Удивительно, как мало им было нужно", – думал Ольшанский, покидая лабораторию.

Вечером Павел Павлович и два сотрудника, принимавшие участие в удачном завершении опытов, сидели у кровати больного.

Модест Никандрович больше, чем обычно, был оживлен и слушал все, что ему говорили, с повышенным интересом.

– Прошлой ночью мы добились, наконец, четкого изображения, – рассказывал Павел Павлович. – Изображение настолько ясное, что и желать больше нечего.

– На каком расстоянии?

– Судя по всем данным, можно смело утверждать – метров на триста. Завтра собираемся выехать в поле.

– Очень хорошо... Очень хорошо...

Посетители уловили во взгляде Модеста Никандровича живой интерес и как будто даже радость.

– Вот еще что, – продолжал Павел Павлович, – очень сильно нам помог математик Ольшанский. Да вы его, наверное, знаете?

– Очень мало. Чем же он помог?

– Это замечательная история! Надо иметь в виду, что Ольшанский раньше совершенно не был в курсе нашей работы. И, представьте себе, в течение буквально одного рабочего дня он произвел сложнейший математический анализ! Работа огромная, просто непостижимо, как он сумел так быстро сделать... Все поражаются.

– Сегодня только о нем и говорят в институте, – вставил один из гостей.

– Очень интересно... Расскажите, как это произошло.

– Работаем мы ночью, – начал Павел Павлович. – Чувствую, что с режимом анодного сопротивления в последнем каскаде неладно. Вспомнил про математика, ведь он уже приступил к вычислениям. Дай, думаю, взгляну! Может быть, успел кое-что сделать более или менее подходящее для нашего случая. Подхожу к письменному столу. Открываю ящик. И что же вы думаете! Вижу синюю папку, заглянул в нее – батюшки! Огромнейший математический труд, целая диссертация! И вопрос, заметьте, поставил немного иначе, чем у нас он ставился раньше...

Павел Павлович остановился, так как заметил, что лицо Модеста Никандровича вытянулось и приняло растерянное выражение.

– Очень талантливый математик, – добавил один из сотрудников.

– Да... удивительно... – неопределенно произнес Цесарский, странно улыбаясь.

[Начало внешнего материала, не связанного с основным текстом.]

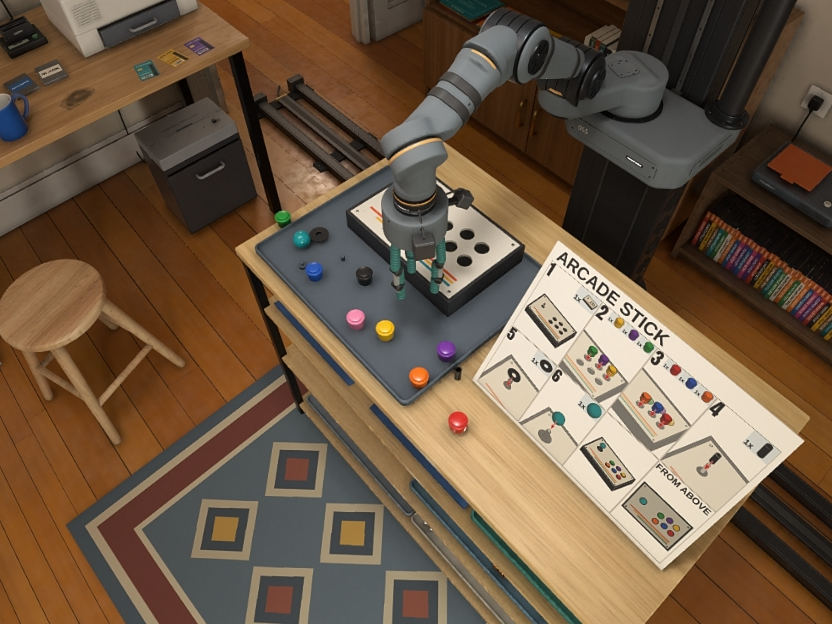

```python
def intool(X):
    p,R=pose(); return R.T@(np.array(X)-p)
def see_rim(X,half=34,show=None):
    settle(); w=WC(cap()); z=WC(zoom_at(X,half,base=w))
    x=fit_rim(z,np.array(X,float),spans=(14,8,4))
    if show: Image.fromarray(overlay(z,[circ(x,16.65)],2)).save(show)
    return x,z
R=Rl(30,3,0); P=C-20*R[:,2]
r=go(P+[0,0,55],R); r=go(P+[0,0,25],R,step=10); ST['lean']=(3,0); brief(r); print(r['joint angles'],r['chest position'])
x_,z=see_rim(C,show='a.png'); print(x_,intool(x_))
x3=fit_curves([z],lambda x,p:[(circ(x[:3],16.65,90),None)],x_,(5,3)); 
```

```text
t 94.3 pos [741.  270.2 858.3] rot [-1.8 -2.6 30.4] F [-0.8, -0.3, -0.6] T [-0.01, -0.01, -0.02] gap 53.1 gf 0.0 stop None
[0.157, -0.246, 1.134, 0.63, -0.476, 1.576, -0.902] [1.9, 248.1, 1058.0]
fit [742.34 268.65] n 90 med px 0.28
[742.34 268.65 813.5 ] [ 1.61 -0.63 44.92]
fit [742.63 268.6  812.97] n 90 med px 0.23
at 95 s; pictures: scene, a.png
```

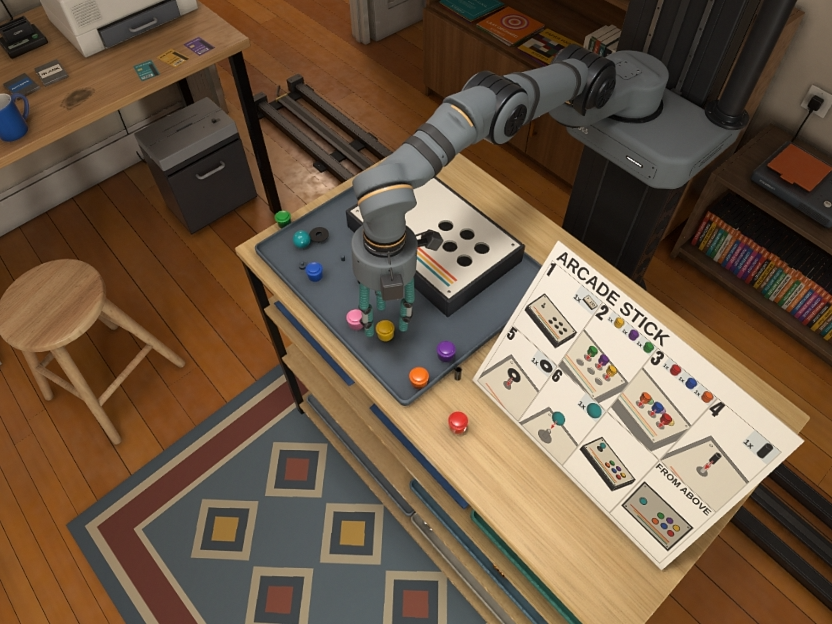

Присутствующие поняли, что подобный разговор волнует больного и замолчали. Для них стало ясно: Модесту Никандровичу трудно свыкнуться с мыслью, что не он, а кто-то другой приобрел славу человека талантливого, сумевшего помочь делу строительства подземного звуколокатора.

На следующее утро в дверях служебного кабинета Цесарского появился Ольшанский.

– Заходите, заходите! – обрадовался Павел Павлович.

– Извините, но мне надо выяснить... Произошло недоразумение.

– Какое? – Чибисов заметил, что гость чем-то обижен и смотрит на него не совсем доброжелательно.

– Видите ли, – продолжал математик, – у меня появилось подозрение, что я не заслужил той благодарности, которой вы меня щедро наградили.

– Ничего не понимаю.

– Еще раз благодарю за высокое мнение обо мне, но вынужден, к сожалению, просить у вас разрешения заглянуть в ящик письменного стола – я там кое-что забыл...

Павел Павлович, пожимая плечами, отодвинул свой стул.

– Смотрите, пожалуйста.

Ольшанский наклонился, открыл один из ящиков и вынул тоненькую ученическую тетрадку.

– Вы это видели?

– Нет, – признался Павел Павлович.

– Так и знал... – сказал Ольшанский, облегченно вздохнув. – А не можете ли вы показать мне "мой" труд, – добавил он, делая ударение на слове "мой".

– Вот он, – с готовностью произнес Чибисов, извлекая из другого ящика плотную синюю папку.

Ольшанский взял ее, неторопливо раскрыл и принялся внимательно рассматривать содержимое.

– Замечательная работа! – проговорил он, хитро улыбаясь.

Дверь отворилась, и в кабинет вошел молодой конструктор, ближайший помощник Павла Павловича.